Thursday, November 6, 2014

Accepting Mercy On the Supermarket Line


I am watching the cashier at the local supermarket ring up my purchase.  $25.72. I pass over my singles, one at a time, then the two five dollar bills, then the four dollars worth of quarters I found in various nooks in my car. And I realize I am 72 cents short.

I am buying tonight's dinner - a full chicken for roasting, a bag of carrots and four sweet potatoes.

I am also buying a half gallon of soy milk, a dozen eggs, and a jar of applesauce because I plan to bake oatmeal raisin cookies on this rainy November night. I glance over my purchase. What don't we need tonight?

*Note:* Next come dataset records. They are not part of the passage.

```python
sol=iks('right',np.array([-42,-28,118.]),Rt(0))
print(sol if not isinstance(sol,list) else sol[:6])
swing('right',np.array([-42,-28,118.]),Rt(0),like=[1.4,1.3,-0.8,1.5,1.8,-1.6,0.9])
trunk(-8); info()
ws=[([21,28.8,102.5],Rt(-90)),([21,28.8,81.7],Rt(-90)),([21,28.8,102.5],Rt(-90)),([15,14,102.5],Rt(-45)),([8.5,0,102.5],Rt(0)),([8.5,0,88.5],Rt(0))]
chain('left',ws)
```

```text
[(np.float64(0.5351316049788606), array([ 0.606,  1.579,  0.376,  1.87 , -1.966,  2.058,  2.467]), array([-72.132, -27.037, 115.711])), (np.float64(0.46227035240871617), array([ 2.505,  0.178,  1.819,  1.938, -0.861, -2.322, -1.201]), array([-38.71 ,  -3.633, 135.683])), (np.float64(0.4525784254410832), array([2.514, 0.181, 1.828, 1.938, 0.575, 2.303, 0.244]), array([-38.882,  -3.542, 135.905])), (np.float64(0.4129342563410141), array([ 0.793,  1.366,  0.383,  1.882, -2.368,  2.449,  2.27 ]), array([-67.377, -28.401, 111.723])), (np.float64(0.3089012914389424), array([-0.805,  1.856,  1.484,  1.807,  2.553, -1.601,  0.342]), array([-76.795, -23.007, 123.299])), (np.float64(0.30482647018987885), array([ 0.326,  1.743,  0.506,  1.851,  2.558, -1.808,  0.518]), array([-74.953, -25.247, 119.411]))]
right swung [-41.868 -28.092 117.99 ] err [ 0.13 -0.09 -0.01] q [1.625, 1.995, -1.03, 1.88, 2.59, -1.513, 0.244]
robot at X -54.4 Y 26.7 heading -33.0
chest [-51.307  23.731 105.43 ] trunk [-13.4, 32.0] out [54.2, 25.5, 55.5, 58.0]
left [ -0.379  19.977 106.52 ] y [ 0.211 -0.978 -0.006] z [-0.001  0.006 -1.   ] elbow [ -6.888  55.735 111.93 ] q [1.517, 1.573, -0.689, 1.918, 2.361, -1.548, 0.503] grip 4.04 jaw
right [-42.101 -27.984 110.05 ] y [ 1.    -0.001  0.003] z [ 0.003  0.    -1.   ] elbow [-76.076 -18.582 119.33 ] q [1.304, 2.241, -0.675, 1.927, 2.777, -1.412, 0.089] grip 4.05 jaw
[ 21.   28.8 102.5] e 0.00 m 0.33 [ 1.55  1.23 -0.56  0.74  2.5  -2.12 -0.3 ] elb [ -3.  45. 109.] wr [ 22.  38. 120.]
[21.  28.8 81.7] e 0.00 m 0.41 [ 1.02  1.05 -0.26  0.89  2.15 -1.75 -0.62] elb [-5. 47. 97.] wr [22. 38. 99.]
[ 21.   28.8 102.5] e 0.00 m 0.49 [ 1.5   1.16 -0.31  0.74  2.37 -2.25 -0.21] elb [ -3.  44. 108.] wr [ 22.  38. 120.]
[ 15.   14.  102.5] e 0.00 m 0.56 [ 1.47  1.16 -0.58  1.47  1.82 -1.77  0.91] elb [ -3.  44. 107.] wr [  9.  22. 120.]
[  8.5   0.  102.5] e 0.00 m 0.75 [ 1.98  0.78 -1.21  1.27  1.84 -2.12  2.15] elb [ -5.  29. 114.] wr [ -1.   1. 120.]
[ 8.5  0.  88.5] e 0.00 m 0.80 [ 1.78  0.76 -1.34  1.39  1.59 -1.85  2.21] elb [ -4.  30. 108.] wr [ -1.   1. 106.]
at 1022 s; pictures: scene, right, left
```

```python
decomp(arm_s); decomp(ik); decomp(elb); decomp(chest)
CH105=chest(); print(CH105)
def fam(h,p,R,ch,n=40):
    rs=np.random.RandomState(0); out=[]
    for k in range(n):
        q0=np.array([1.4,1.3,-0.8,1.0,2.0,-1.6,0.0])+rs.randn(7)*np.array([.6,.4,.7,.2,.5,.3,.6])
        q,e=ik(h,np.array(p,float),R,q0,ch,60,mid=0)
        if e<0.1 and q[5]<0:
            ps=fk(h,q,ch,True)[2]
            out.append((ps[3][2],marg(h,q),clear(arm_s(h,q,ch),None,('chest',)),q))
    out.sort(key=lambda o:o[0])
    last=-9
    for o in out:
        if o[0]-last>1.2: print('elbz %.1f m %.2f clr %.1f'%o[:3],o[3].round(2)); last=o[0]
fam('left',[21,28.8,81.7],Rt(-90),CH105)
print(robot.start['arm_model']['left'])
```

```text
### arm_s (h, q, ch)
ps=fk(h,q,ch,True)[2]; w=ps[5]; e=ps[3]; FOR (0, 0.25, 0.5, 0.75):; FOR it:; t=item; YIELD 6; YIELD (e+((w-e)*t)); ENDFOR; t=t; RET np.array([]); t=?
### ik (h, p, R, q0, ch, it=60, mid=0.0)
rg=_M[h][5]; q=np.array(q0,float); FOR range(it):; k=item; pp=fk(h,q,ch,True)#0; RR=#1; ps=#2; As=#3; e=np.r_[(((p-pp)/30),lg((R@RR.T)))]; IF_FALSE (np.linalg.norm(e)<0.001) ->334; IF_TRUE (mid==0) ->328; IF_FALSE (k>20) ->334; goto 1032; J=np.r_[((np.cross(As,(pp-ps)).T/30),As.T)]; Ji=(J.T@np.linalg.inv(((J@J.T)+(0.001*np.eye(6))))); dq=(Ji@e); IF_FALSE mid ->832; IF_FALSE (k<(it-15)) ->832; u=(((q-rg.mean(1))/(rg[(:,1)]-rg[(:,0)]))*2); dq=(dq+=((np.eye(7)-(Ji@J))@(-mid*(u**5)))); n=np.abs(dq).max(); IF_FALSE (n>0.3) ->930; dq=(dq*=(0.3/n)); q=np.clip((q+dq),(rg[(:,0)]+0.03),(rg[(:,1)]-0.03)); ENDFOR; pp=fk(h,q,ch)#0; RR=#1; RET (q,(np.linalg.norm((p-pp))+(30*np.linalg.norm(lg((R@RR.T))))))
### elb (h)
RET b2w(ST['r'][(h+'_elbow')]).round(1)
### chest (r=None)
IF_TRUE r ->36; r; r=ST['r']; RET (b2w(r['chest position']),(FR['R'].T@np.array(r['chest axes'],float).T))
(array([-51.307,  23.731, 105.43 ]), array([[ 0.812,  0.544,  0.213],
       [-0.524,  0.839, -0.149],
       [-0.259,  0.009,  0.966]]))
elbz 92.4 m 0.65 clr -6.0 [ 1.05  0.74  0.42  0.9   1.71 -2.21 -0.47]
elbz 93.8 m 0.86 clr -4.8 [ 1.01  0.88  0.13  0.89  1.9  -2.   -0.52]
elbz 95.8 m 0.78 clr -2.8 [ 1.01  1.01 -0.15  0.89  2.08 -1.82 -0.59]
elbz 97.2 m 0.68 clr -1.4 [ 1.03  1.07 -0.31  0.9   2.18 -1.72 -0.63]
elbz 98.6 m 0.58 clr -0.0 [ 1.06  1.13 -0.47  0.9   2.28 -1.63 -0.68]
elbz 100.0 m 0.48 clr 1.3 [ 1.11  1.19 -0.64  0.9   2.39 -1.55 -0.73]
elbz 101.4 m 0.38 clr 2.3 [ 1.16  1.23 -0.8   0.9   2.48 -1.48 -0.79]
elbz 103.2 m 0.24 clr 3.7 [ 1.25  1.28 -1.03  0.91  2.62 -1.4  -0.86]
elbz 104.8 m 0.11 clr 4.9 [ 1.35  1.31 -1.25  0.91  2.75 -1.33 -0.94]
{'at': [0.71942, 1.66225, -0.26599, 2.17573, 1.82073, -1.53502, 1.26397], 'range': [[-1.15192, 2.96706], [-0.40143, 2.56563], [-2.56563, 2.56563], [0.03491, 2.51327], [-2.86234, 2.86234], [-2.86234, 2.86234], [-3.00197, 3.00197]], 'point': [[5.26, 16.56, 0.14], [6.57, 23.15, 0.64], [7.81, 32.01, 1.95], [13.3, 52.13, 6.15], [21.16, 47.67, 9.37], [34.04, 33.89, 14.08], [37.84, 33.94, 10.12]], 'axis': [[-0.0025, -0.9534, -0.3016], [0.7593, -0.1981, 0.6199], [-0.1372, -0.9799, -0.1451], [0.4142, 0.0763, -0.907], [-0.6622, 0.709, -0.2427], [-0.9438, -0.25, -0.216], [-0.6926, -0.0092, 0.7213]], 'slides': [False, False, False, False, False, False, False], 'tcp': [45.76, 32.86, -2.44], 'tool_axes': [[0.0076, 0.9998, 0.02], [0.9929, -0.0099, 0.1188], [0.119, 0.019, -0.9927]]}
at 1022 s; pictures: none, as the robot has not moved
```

"Oh, let me put two of those sweet potatoes back," I tell the cashier.

The woman behind me in line smiles. She offers the cashier three quarters. "This happens to me all the time, " she says to me

For a split second, I feel embarrassed. I want to explain to her that my husband's paycheck clears at midnight tonight, that we are solidly middle class family with two jobs, a mortgage that is paid on time. Truly, I could have found those quarters on the floor of my sedan, I want to say.

But she's smiling and I realize none of that matters: whether I am temporarily without three quarters, or whether this is a daily occurrence.

She wants me to buy those two extra sweet potatoes and she was put in front of me so I could be humble and accept her gesture.

How often our pride gets in the way of seeing the hand of Our Creator. I like to think of myself as the giver, not the receiver: I'd spent part of my afternoon at the wake of a friend's father, a man who had had an often difficult life. I had actually been trying to list the  seven - is it seven? - corporal works of mercy on my drive home, patting myself on the back (figuratively of course) for driving to the wake and comforting this friend and never considering that I might be in need of mercy, too.

A world so free and profligate reveals your loving hand, O Lord. With dawn and all the gifts of day we praise you, Abba, breath and word.  
– Lauds and Vespers, Camaldolese Monks, OSB


2 comments:

  1. Ouch, I have had those moments too. sometimes it is more blessed to receive than to give.